On Sun, 05 Mar 2006 14:15:42 GMT, chuck wrote:

While opinions about accuracy vary, no numbers have been posted. Come
Spring, it would be great to see a couple of sailors with RDF's take
them out of hiding and check their accuracy against their GPS.


I used to rely on an RDF back in the 70s and have a good feel for both
accuracy and the source of errors. I'm not talking about aircraft
type VHF/VOR, but rather the traditional marine HF radio type with
rotatating antenna sensor.

RDF works by providing a bearing to a known object, in this case the
radio tower which is plotted on a chart. The bearing provided by the
RDF was typically relative to the heading of the boat except for the
hand held RDFs with built in bearing compass. Either way, the
accuracy of the bearing was only as accurate as the compass used,
typically plus or minus 2 or 3 degrees.

A single bearing to a radio tower provides only a single line of
position, i.e., your boat is located somewhere along that line but you
don't know exactly where without a second LOP from another radio
station. Ideally the second bearing should cross the first at 90
degrees but in real life that hardly ever happens. The narrower the
crossing angle, the more that any bearing error is magnified, and the
more uncertainty that is introduced in your position plot.

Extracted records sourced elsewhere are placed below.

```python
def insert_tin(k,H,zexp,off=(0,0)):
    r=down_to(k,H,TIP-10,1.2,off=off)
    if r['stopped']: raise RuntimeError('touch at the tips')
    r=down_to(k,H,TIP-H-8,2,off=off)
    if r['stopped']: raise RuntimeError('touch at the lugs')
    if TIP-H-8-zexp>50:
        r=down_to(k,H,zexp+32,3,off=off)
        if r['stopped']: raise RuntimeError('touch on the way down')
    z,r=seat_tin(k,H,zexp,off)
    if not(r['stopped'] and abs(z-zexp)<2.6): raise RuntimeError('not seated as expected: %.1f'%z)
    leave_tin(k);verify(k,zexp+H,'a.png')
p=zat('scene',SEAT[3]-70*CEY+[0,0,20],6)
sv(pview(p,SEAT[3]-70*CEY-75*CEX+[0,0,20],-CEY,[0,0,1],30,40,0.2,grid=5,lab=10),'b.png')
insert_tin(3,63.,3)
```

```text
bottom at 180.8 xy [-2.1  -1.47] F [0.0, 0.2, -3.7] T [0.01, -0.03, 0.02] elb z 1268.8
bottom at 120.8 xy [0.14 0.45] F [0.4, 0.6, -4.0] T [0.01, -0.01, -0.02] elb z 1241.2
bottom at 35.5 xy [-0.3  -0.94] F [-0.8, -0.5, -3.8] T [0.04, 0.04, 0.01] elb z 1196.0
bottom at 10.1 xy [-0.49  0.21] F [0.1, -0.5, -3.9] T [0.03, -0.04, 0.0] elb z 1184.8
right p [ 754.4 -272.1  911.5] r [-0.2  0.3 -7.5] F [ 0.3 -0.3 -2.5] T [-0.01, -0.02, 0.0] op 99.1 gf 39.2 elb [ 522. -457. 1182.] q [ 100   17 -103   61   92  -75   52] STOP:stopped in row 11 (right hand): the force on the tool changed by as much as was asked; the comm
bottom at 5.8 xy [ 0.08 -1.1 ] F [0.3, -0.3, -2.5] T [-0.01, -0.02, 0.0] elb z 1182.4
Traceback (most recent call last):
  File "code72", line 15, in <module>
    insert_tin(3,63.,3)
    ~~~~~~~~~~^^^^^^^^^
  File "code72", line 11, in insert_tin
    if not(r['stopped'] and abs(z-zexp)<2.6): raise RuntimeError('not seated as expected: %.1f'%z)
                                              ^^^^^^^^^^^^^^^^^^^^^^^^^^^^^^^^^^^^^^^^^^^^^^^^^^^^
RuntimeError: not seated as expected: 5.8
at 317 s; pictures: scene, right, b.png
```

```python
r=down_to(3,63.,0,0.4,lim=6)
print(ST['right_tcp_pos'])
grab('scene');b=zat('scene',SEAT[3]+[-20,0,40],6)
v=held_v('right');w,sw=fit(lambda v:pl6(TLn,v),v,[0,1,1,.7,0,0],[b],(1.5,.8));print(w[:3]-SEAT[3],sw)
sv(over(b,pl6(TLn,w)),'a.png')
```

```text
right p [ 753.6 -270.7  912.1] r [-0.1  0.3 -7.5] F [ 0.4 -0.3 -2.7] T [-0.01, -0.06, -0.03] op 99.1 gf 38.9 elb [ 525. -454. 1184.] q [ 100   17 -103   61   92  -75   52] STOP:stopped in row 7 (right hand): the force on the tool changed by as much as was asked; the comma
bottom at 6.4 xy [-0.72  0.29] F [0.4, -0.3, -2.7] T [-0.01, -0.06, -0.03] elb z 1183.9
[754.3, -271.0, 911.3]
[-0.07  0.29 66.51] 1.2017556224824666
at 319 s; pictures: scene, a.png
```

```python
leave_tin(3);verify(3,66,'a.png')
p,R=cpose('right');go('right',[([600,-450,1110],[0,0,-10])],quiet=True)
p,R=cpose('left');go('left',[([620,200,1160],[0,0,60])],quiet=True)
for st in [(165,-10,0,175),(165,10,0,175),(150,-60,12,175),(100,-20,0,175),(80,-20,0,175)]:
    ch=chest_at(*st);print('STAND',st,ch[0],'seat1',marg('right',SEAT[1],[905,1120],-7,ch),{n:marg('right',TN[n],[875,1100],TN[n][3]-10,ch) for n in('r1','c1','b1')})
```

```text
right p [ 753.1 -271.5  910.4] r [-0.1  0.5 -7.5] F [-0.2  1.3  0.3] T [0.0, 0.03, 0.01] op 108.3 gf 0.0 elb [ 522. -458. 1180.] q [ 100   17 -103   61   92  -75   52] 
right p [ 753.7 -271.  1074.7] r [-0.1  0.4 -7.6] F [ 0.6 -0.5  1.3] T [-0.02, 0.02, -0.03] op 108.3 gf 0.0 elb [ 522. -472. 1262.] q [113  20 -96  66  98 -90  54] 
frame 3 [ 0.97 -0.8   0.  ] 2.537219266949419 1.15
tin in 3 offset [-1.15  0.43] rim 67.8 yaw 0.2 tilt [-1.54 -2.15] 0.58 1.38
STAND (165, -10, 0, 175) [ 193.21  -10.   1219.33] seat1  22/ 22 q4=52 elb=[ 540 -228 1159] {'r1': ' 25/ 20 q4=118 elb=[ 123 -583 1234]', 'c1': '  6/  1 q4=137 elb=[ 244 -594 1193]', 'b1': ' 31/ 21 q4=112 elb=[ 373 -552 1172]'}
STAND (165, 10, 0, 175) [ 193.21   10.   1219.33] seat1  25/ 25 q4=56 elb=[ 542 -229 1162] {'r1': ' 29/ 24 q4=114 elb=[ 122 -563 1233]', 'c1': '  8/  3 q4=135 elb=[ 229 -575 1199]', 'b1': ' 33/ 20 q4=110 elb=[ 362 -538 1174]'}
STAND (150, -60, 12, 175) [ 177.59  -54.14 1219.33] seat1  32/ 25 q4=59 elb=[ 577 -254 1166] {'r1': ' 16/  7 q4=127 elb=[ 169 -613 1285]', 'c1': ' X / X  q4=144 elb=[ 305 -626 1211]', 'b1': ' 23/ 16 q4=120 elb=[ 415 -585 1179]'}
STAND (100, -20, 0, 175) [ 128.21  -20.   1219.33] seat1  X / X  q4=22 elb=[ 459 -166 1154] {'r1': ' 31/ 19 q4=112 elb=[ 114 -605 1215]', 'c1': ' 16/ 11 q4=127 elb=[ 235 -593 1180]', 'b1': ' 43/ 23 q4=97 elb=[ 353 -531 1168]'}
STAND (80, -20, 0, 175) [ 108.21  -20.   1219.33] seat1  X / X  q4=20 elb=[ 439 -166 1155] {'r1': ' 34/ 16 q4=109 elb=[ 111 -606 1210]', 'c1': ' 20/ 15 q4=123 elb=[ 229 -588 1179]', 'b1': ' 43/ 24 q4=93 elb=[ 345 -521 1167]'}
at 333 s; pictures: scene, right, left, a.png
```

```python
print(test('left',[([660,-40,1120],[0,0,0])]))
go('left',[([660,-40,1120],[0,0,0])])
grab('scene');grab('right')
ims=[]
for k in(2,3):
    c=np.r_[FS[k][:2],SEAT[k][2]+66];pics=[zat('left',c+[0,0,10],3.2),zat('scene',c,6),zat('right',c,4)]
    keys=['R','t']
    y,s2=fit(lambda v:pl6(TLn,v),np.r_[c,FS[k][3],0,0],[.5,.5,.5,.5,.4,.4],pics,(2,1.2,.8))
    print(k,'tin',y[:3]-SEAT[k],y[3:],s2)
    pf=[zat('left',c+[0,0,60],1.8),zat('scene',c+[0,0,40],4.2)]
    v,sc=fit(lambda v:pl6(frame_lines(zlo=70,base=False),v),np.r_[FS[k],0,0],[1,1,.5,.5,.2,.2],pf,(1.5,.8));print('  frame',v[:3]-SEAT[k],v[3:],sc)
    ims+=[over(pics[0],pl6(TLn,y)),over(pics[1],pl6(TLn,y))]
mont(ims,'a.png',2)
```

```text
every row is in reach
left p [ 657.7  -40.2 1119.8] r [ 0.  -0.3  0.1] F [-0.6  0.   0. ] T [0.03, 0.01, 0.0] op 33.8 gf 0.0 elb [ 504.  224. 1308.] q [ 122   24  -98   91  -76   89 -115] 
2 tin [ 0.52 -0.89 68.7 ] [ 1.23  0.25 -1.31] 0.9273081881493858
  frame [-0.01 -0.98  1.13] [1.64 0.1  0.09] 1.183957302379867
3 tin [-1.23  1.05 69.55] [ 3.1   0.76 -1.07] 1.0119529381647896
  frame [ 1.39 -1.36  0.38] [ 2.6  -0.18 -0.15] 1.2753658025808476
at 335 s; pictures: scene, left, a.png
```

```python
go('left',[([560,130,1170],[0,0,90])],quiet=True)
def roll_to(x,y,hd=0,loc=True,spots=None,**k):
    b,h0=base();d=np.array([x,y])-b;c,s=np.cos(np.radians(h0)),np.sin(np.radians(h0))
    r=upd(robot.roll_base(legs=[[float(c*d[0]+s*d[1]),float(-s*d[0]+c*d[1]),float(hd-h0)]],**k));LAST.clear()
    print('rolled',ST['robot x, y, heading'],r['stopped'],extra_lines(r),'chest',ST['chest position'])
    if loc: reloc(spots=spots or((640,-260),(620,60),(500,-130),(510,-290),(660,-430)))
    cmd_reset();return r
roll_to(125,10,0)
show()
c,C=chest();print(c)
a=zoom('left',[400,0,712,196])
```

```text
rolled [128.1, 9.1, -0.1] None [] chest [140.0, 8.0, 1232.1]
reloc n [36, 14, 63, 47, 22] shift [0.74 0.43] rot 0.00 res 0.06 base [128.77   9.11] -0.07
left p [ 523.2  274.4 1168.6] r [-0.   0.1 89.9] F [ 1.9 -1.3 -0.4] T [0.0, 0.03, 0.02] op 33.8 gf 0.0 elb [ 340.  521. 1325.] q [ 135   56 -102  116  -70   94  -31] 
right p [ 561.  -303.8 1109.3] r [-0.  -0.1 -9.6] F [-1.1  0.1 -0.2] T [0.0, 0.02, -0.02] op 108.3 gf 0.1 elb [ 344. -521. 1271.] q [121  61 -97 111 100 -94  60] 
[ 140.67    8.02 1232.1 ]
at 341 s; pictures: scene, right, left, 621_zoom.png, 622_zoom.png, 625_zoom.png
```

Back to accuracy. An error of plus/minus 3 degrees at 10 nautical
miles translates to an uncertainty of plus/minus 3/10ths of a mile or
about 3600 feet in total. Taken with a 90 degree crossing angle of
the same error magnitude, you now have an uncertainty box about
6/10ths of a mile on each side. With less than ideal crossing angles
the uncertainty box elongates to as much as one or two miles in real
world situations.

Compare that to LORAN-Cs 100 yard accuracy, or GPS/WAAS at 10 feet and
make your own decision regarding RDF accuracy.